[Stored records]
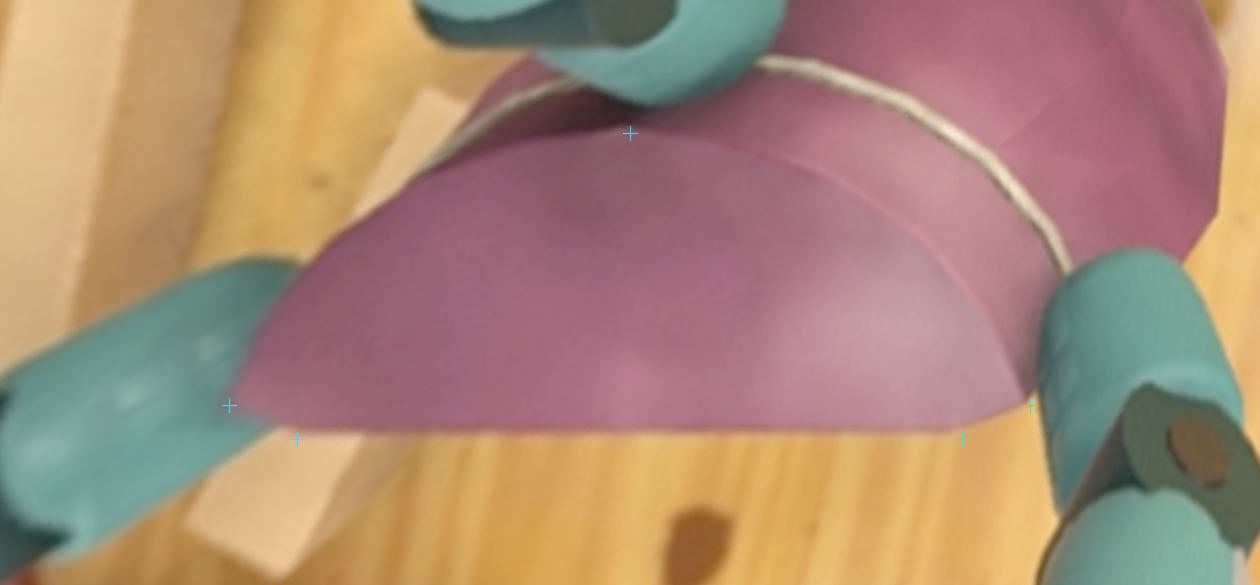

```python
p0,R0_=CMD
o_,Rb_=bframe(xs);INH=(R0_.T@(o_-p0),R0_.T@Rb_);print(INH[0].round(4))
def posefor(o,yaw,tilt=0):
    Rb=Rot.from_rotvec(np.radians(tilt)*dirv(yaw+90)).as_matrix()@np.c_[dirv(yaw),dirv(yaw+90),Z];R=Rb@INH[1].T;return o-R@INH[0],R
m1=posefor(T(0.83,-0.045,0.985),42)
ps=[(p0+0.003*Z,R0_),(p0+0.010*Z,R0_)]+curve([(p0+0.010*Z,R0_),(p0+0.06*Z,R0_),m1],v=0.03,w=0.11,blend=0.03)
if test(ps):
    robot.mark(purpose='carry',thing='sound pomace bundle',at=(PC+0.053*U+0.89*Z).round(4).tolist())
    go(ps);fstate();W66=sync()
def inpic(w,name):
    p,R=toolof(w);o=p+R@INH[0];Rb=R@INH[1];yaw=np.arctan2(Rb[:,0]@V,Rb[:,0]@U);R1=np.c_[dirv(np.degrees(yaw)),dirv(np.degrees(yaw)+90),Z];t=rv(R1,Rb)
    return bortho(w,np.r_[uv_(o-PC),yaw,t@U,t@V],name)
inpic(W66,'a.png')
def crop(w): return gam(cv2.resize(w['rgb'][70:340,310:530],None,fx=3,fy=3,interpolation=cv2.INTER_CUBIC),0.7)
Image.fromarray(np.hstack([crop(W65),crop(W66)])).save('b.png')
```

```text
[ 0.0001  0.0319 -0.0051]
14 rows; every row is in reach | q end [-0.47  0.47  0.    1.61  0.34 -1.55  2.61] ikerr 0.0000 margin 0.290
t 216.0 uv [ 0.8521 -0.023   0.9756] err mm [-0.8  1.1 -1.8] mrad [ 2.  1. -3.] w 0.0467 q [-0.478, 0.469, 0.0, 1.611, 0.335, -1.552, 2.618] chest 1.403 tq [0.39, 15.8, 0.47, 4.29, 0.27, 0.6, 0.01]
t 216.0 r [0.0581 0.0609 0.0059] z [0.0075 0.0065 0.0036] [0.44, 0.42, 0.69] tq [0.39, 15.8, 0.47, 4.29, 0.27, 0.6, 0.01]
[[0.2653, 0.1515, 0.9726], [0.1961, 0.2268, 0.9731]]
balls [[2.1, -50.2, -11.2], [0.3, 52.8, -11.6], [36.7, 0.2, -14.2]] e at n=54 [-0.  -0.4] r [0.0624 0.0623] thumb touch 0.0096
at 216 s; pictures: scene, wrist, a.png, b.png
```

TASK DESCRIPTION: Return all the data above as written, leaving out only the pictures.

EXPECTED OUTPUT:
```python
p0,R0_=CMD
o_,Rb_=bframe(xs);INH=(R0_.T@(o_-p0),R0_.T@Rb_);print(INH[0].round(4))
def posefor(o,yaw,tilt=0):
    Rb=Rot.from_rotvec(np.radians(tilt)*dirv(yaw+90)).as_matrix()@np.c_[dirv(yaw),dirv(yaw+90),Z];R=Rb@INH[1].T;return o-R@INH[0],R
m1=posefor(T(0.83,-0.045,0.985),42)
ps=[(p0+0.003*Z,R0_),(p0+0.010*Z,R0_)]+curve([(p0+0.010*Z,R0_),(p0+0.06*Z,R0_),m1],v=0.03,w=0.11,blend=0.03)
if test(ps):
    robot.mark(purpose='carry',thing='sound pomace bundle',at=(PC+0.053*U+0.89*Z).round(4).tolist())
    go(ps);fstate();W66=sync()
def inpic(w,name):
    p,R=toolof(w);o=p+R@INH[0];Rb=R@INH[1];yaw=np.arctan2(Rb[:,0]@V,Rb[:,0]@U);R1=np.c_[dirv(np.degrees(yaw)),dirv(np.degrees(yaw)+90),Z];t=rv(R1,Rb)
    return bortho(w,np.r_[uv_(o-PC),yaw,t@U,t@V],name)
inpic(W66,'a.png')
def crop(w): return gam(cv2.resize(w['rgb'][70:340,310:530],None,fx=3,fy=3,interpolation=cv2.INTER_CUBIC),0.7)
Image.fromarray(np.hstack([crop(W65),crop(W66)])).save('b.png')
```

```text
[ 0.0001  0.0319 -0.0051]
14 rows; every row is in reach | q end [-0.47  0.47  0.    1.61  0.34 -1.55  2.61] ikerr 0.0000 margin 0.290
t 216.0 uv [ 0.8521 -0.023   0.9756] err mm [-0.8  1.1 -1.8] mrad [ 2.  1. -3.] w 0.0467 q [-0.478, 0.469, 0.0, 1.611, 0.335, -1.552, 2.618] chest 1.403 tq [0.39, 15.8, 0.47, 4.29, 0.27, 0.6, 0.01]
t 216.0 r [0.0581 0.0609 0.0059] z [0.0075 0.0065 0.0036] [0.44, 0.42, 0.69] tq [0.39, 15.8, 0.47, 4.29, 0.27, 0.6, 0.01]
[[0.2653, 0.1515, 0.9726], [0.1961, 0.2268, 0.9731]]
balls [[2.1, -50.2, -11.2], [0.3, 52.8, -11.6], [36.7, 0.2, -14.2]] e at n=54 [-0.  -0.4] r [0.0624 0.0623] thumb touch 0.0096
at 216 s; pictures: scene, wrist, a.png, b.png
```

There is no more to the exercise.